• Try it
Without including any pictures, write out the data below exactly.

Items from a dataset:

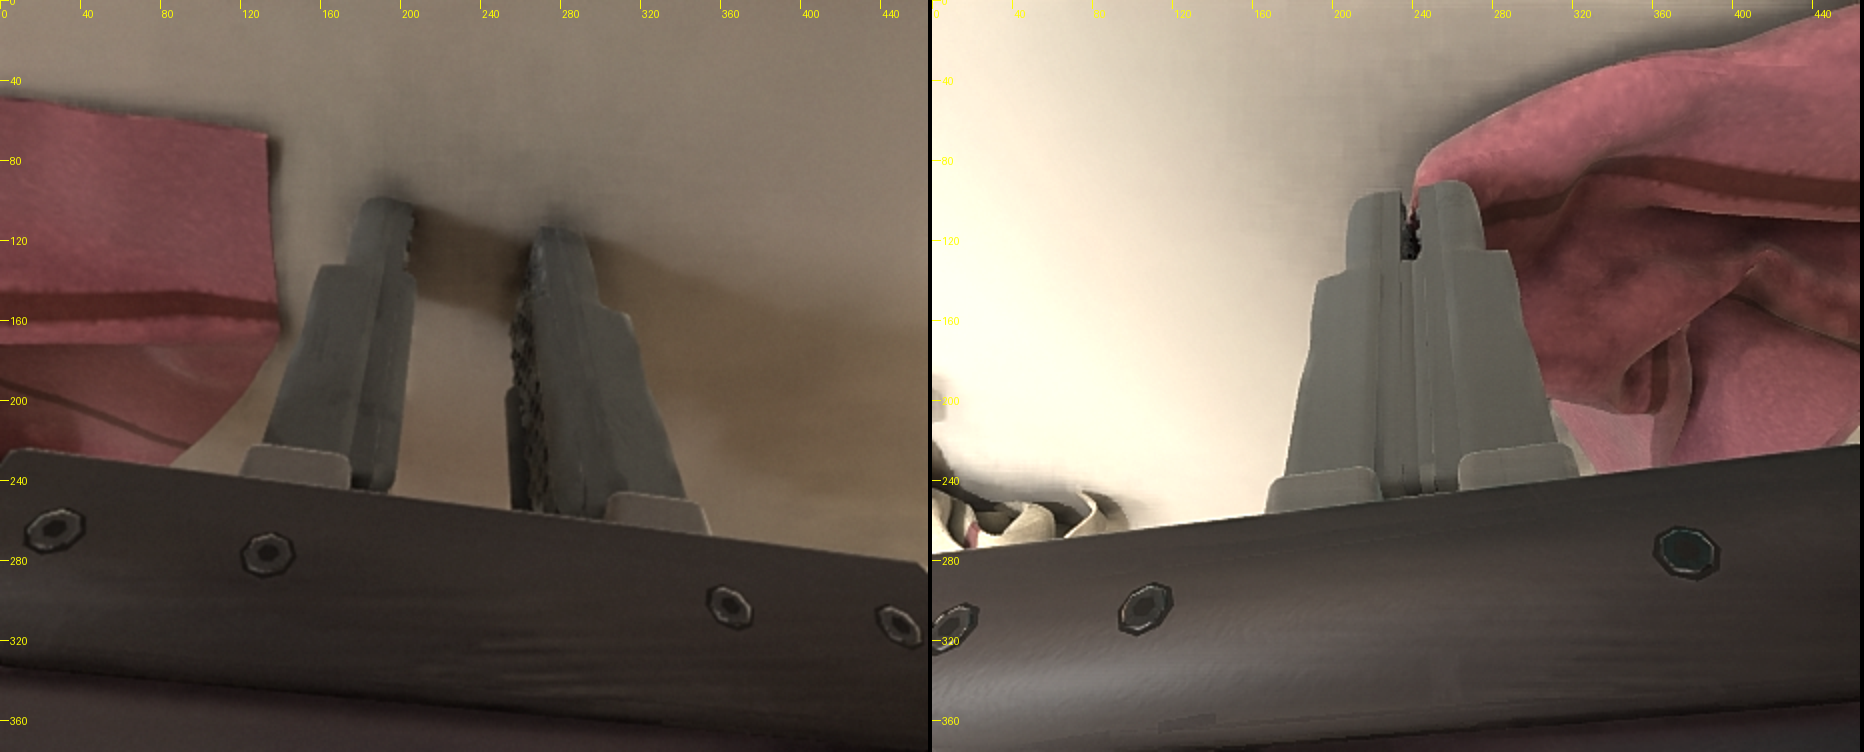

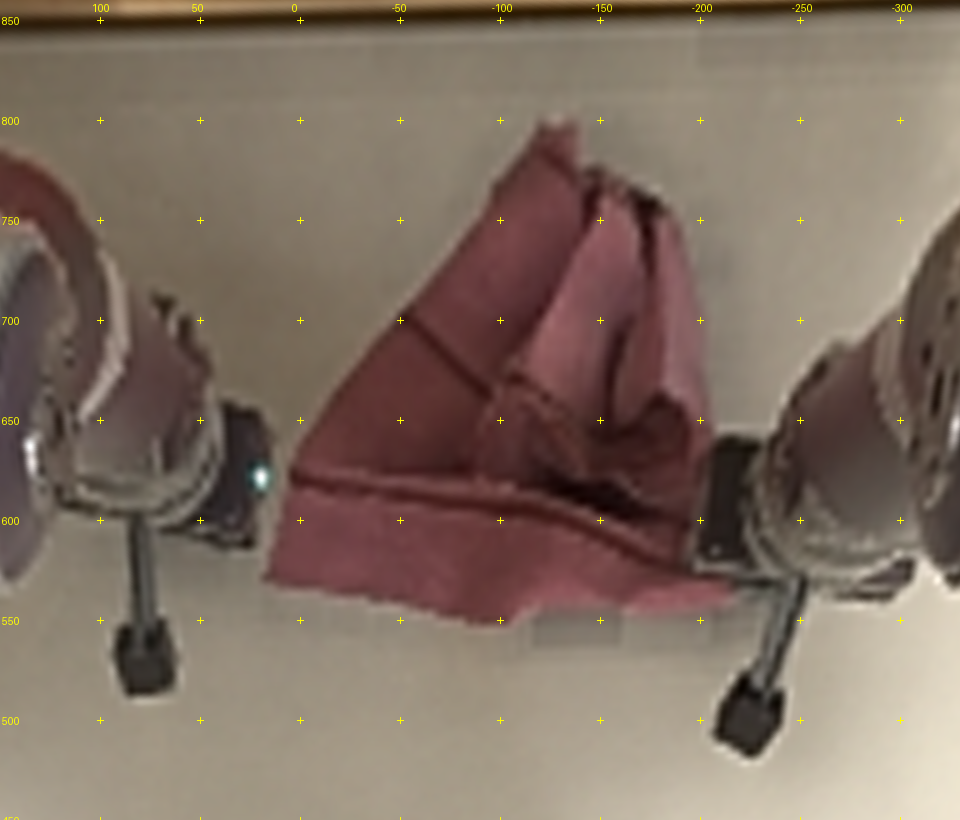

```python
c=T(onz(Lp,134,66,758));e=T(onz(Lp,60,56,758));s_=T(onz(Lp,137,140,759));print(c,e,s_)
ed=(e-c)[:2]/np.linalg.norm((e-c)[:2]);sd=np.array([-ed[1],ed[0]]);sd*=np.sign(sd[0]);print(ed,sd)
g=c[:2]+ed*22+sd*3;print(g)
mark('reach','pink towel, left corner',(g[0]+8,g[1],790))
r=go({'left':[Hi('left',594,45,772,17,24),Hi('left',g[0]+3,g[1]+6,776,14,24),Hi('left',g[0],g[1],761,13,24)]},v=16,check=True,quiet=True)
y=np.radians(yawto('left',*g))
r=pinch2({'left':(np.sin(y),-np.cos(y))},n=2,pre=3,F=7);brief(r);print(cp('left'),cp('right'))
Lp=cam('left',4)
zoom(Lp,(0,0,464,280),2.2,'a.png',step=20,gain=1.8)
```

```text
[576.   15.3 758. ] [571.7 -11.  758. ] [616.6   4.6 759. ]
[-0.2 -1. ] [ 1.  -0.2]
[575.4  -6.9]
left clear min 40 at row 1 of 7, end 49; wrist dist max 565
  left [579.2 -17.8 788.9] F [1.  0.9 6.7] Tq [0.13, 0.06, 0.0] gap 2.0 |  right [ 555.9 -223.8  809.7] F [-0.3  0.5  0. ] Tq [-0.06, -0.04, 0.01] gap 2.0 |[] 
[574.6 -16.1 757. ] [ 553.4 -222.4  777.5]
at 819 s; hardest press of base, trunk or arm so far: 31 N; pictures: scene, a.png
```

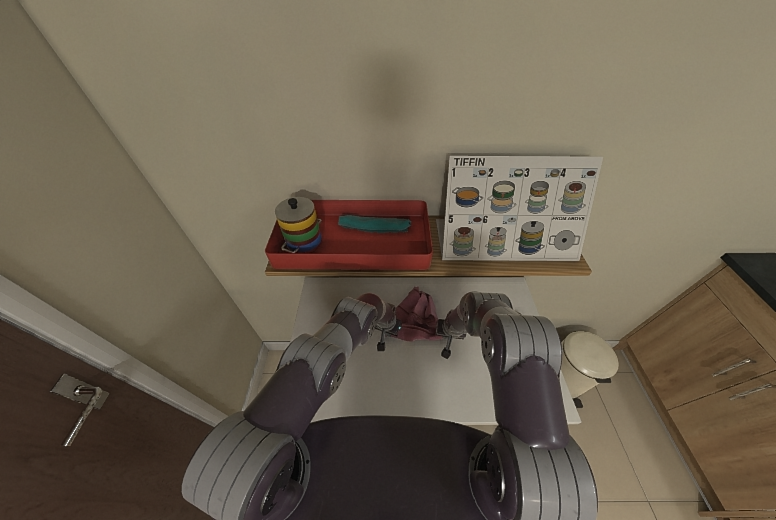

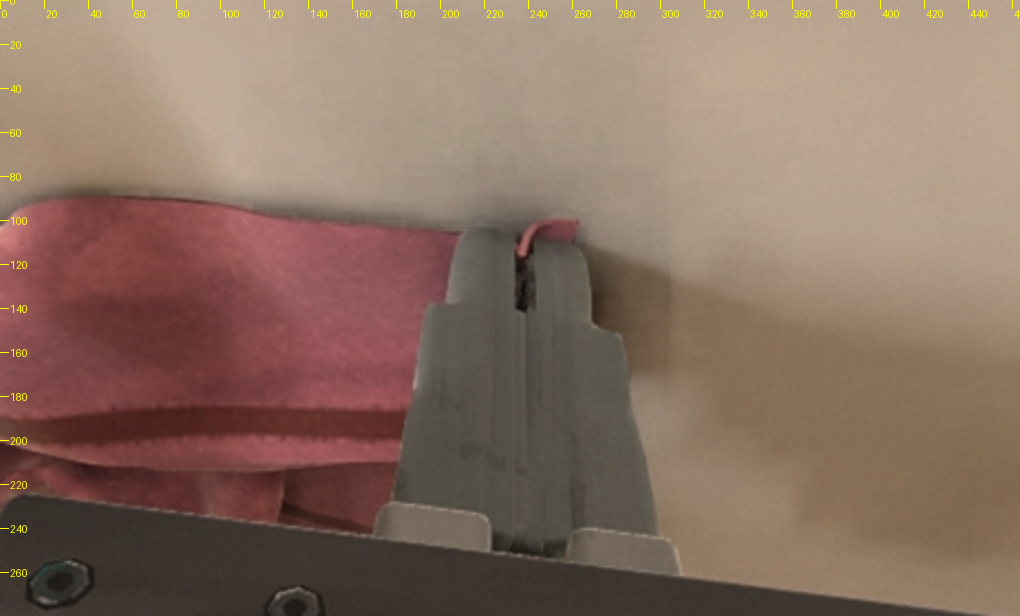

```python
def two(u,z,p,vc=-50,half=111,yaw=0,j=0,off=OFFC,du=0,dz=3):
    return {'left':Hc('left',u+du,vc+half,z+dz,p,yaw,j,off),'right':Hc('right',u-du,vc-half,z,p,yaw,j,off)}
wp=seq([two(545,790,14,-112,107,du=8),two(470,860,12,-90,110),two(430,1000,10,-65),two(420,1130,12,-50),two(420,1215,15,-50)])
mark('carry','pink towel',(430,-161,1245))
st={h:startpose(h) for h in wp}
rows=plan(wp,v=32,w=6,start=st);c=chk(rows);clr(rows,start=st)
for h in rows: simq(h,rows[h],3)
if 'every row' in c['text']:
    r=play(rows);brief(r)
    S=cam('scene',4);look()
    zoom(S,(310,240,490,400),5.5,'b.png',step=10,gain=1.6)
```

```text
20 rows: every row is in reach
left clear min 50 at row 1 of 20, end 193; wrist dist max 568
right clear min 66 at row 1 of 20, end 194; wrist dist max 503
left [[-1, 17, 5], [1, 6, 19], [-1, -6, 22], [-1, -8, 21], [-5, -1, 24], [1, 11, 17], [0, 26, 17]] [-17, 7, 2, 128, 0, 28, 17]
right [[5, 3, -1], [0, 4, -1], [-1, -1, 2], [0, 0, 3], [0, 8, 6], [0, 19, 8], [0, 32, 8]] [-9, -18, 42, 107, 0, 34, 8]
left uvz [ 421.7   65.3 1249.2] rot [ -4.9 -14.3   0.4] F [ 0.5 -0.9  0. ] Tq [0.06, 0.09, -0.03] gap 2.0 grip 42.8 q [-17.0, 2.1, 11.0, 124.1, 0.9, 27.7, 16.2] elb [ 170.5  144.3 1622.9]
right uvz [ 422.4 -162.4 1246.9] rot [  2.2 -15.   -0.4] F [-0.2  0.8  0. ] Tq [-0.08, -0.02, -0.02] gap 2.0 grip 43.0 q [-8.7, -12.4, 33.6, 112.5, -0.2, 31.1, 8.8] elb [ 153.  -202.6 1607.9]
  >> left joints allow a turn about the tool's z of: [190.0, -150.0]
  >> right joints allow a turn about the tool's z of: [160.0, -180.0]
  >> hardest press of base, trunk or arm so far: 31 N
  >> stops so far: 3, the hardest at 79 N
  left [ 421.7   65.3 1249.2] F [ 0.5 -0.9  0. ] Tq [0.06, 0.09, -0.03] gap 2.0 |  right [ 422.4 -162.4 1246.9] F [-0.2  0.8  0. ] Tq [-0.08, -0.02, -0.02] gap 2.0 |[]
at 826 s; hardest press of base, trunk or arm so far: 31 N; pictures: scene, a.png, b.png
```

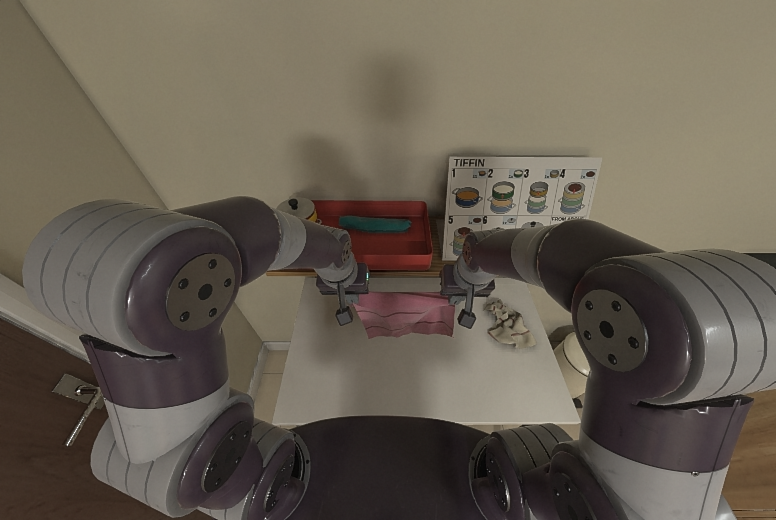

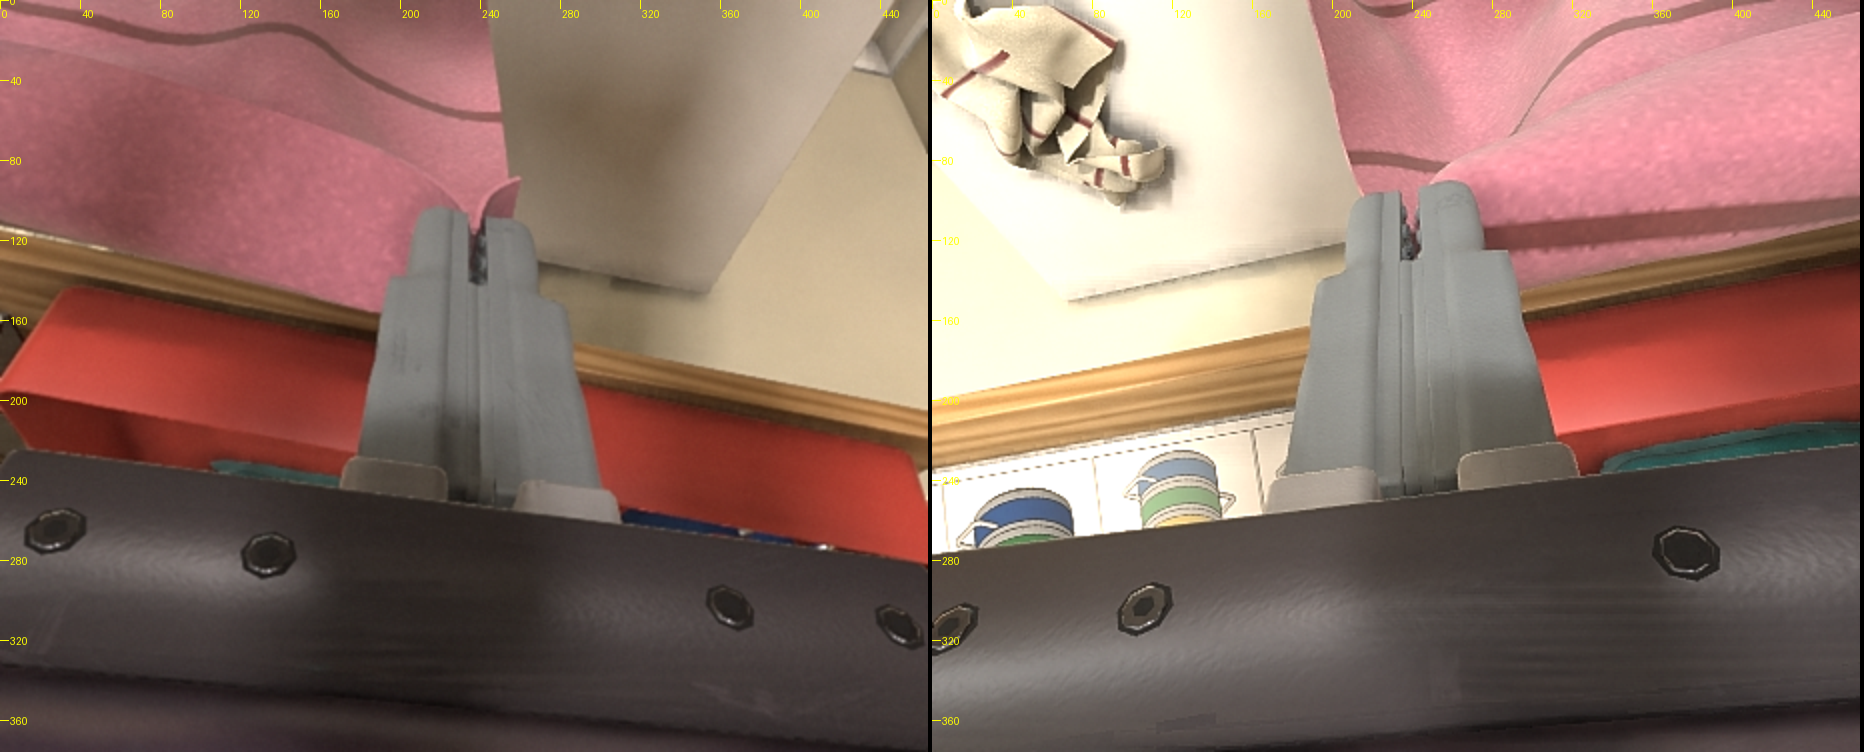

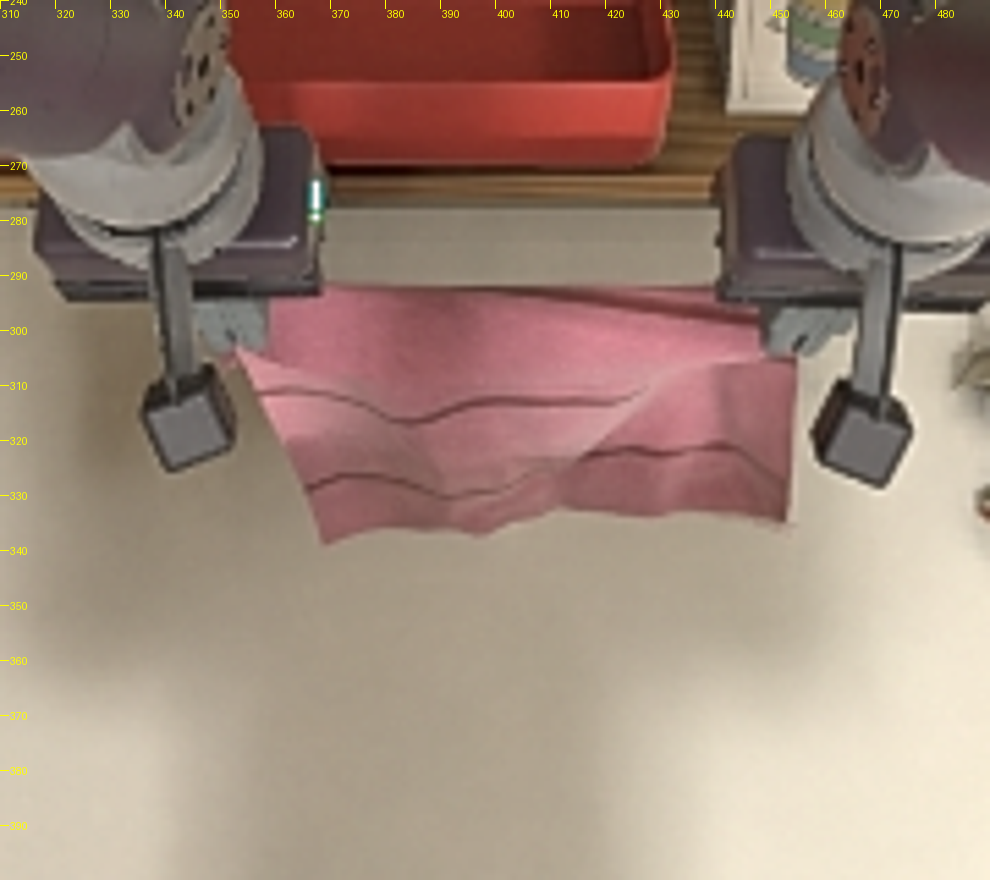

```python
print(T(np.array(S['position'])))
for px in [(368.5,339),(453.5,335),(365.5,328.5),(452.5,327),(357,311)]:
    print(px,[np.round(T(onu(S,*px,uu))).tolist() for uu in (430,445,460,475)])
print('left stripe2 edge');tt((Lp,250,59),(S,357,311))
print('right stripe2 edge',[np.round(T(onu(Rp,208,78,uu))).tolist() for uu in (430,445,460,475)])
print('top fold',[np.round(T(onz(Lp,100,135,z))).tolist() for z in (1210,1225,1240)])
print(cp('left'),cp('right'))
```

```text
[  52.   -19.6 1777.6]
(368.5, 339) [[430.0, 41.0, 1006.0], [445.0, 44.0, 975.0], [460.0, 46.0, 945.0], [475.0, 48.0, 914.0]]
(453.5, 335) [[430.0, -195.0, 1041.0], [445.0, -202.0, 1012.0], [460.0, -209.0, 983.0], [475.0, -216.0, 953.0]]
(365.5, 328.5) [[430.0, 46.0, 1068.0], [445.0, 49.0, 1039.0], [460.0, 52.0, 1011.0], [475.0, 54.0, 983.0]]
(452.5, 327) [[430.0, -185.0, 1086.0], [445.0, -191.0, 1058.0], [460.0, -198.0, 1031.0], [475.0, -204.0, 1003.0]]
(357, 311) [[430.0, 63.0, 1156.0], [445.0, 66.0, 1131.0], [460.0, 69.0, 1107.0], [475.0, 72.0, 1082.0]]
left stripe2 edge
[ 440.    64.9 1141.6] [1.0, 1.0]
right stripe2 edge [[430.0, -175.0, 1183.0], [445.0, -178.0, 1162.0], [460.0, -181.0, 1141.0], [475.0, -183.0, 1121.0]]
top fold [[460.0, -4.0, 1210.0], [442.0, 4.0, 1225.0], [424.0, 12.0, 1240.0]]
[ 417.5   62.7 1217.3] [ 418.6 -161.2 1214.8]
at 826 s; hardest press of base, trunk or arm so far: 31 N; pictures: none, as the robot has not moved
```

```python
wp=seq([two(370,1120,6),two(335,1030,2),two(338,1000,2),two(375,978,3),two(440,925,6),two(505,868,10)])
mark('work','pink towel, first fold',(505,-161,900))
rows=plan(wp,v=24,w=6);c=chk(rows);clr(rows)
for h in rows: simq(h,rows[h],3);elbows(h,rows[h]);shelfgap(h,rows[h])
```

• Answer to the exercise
```python
c=T(onz(Lp,134,66,758));e=T(onz(Lp,60,56,758));s_=T(onz(Lp,137,140,759));print(c,e,s_)
ed=(e-c)[:2]/np.linalg.norm((e-c)[:2]);sd=np.array([-ed[1],ed[0]]);sd*=np.sign(sd[0]);print(ed,sd)
g=c[:2]+ed*22+sd*3;print(g)
mark('reach','pink towel, left corner',(g[0]+8,g[1],790))
r=go({'left':[Hi('left',594,45,772,17,24),Hi('left',g[0]+3,g[1]+6,776,14,24),Hi('left',g[0],g[1],761,13,24)]},v=16,check=True,quiet=True)
y=np.radians(yawto('left',*g))
r=pinch2({'left':(np.sin(y),-np.cos(y))},n=2,pre=3,F=7);brief(r);print(cp('left'),cp('right'))
Lp=cam('left',4)
zoom(Lp,(0,0,464,280),2.2,'a.png',step=20,gain=1.8)
```

```text
[576.   15.3 758. ] [571.7 -11.  758. ] [616.6   4.6 759. ]
[-0.2 -1. ] [ 1.  -0.2]
[575.4  -6.9]
left clear min 40 at row 1 of 7, end 49; wrist dist max 565
  left [579.2 -17.8 788.9] F [1.  0.9 6.7] Tq [0.13, 0.06, 0.0] gap 2.0 |  right [ 555.9 -223.8  809.7] F [-0.3  0.5  0. ] Tq [-0.06, -0.04, 0.01] gap 2.0 |[] 
[574.6 -16.1 757. ] [ 553.4 -222.4  777.5]
at 819 s; hardest press of base, trunk or arm so far: 31 N; pictures: scene, a.png
```



```python
def two(u,z,p,vc=-50,half=111,yaw=0,j=0,off=OFFC,du=0,dz=3):
    return {'left':Hc('left',u+du,vc+half,z+dz,p,yaw,j,off),'right':Hc('right',u-du,vc-half,z,p,yaw,j,off)}
wp=seq([two(545,790,14,-112,107,du=8),two(470,860,12,-90,110),two(430,1000,10,-65),two(420,1130,12,-50),two(420,1215,15,-50)])
mark('carry','pink towel',(430,-161,1245))
st={h:startpose(h) for h in wp}
rows=plan(wp,v=32,w=6,start=st);c=chk(rows);clr(rows,start=st)
for h in rows: simq(h,rows[h],3)
if 'every row' in c['text']:
    r=play(rows);brief(r)
    S=cam('scene',4);look()
    zoom(S,(310,240,490,400),5.5,'b.png',step=10,gain=1.6)
```

```text
20 rows: every row is in reach
left clear min 50 at row 1 of 20, end 193; wrist dist max 568
right clear min 66 at row 1 of 20, end 194; wrist dist max 503
left [[-1, 17, 5], [1, 6, 19], [-1, -6, 22], [-1, -8, 21], [-5, -1, 24], [1, 11, 17], [0, 26, 17]] [-17, 7, 2, 128, 0, 28, 17]
right [[5, 3, -1], [0, 4, -1], [-1, -1, 2], [0, 0, 3], [0, 8, 6], [0, 19, 8], [0, 32, 8]] [-9, -18, 42, 107, 0, 34, 8]
left uvz [ 421.7   65.3 1249.2] rot [ -4.9 -14.3   0.4] F [ 0.5 -0.9  0. ] Tq [0.06, 0.09, -0.03] gap 2.0 grip 42.8 q [-17.0, 2.1, 11.0, 124.1, 0.9, 27.7, 16.2] elb [ 170.5  144.3 1622.9]
right uvz [ 422.4 -162.4 1246.9] rot [  2.2 -15.   -0.4] F [-0.2  0.8  0. ] Tq [-0.08, -0.02, -0.02] gap 2.0 grip 43.0 q [-8.7, -12.4, 33.6, 112.5, -0.2, 31.1, 8.8] elb [ 153.  -202.6 1607.9]
  >> left joints allow a turn about the tool's z of: [190.0, -150.0]
  >> right joints allow a turn about the tool's z of: [160.0, -180.0]
  >> hardest press of base, trunk or arm so far: 31 N
  >> stops so far: 3, the hardest at 79 N
  left [ 421.7   65.3 1249.2] F [ 0.5 -0.9  0. ] Tq [0.06, 0.09, -0.03] gap 2.0 |  right [ 422.4 -162.4 1246.9] F [-0.2  0.8  0. ] Tq [-0.08, -0.02, -0.02] gap 2.0 |[]
at 826 s; hardest press of base, trunk or arm so far: 31 N; pictures: scene, a.png, b.png
```




```python
print(T(np.array(S['position'])))
for px in [(368.5,339),(453.5,335),(365.5,328.5),(452.5,327),(357,311)]:
    print(px,[np.round(T(onu(S,*px,uu))).tolist() for uu in (430,445,460,475)])
print('left stripe2 edge');tt((Lp,250,59),(S,357,311))
print('right stripe2 edge',[np.round(T(onu(Rp,208,78,uu))).tolist() for uu in (430,445,460,475)])
print('top fold',[np.round(T(onz(Lp,100,135,z))).tolist() for z in (1210,1225,1240)])
print(cp('left'),cp('right'))
```

```text
[  52.   -19.6 1777.6]
(368.5, 339) [[430.0, 41.0, 1006.0], [445.0, 44.0, 975.0], [460.0, 46.0, 945.0], [475.0, 48.0, 914.0]]
(453.5, 335) [[430.0, -195.0, 1041.0], [445.0, -202.0, 1012.0], [460.0, -209.0, 983.0], [475.0, -216.0, 953.0]]
(365.5, 328.5) [[430.0, 46.0, 1068.0], [445.0, 49.0, 1039.0], [460.0, 52.0, 1011.0], [475.0, 54.0, 983.0]]
(452.5, 327) [[430.0, -185.0, 1086.0], [445.0, -191.0, 1058.0], [460.0, -198.0, 1031.0], [475.0, -204.0, 1003.0]]
(357, 311) [[430.0, 63.0, 1156.0], [445.0, 66.0, 1131.0], [460.0, 69.0, 1107.0], [475.0, 72.0, 1082.0]]
left stripe2 edge
[ 440.    64.9 1141.6] [1.0, 1.0]
right stripe2 edge [[430.0, -175.0, 1183.0], [445.0, -178.0, 1162.0], [460.0, -181.0, 1141.0], [475.0, -183.0, 1121.0]]
top fold [[460.0, -4.0, 1210.0], [442.0, 4.0, 1225.0], [424.0, 12.0, 1240.0]]
[ 417.5   62.7 1217.3] [ 418.6 -161.2 1214.8]
at 826 s; hardest press of base, trunk or arm so far: 31 N; pictures: none, as the robot has not moved
```

```python
wp=seq([two(370,1120,6),two(335,1030,2),two(338,1000,2),two(375,978,3),two(440,925,6),two(505,868,10)])
mark('work','pink towel, first fold',(505,-161,900))
rows=plan(wp,v=24,w=6);c=chk(rows);clr(rows)
for h in rows: simq(h,rows[h],3);elbows(h,rows[h]);shelfgap(h,rows[h])
```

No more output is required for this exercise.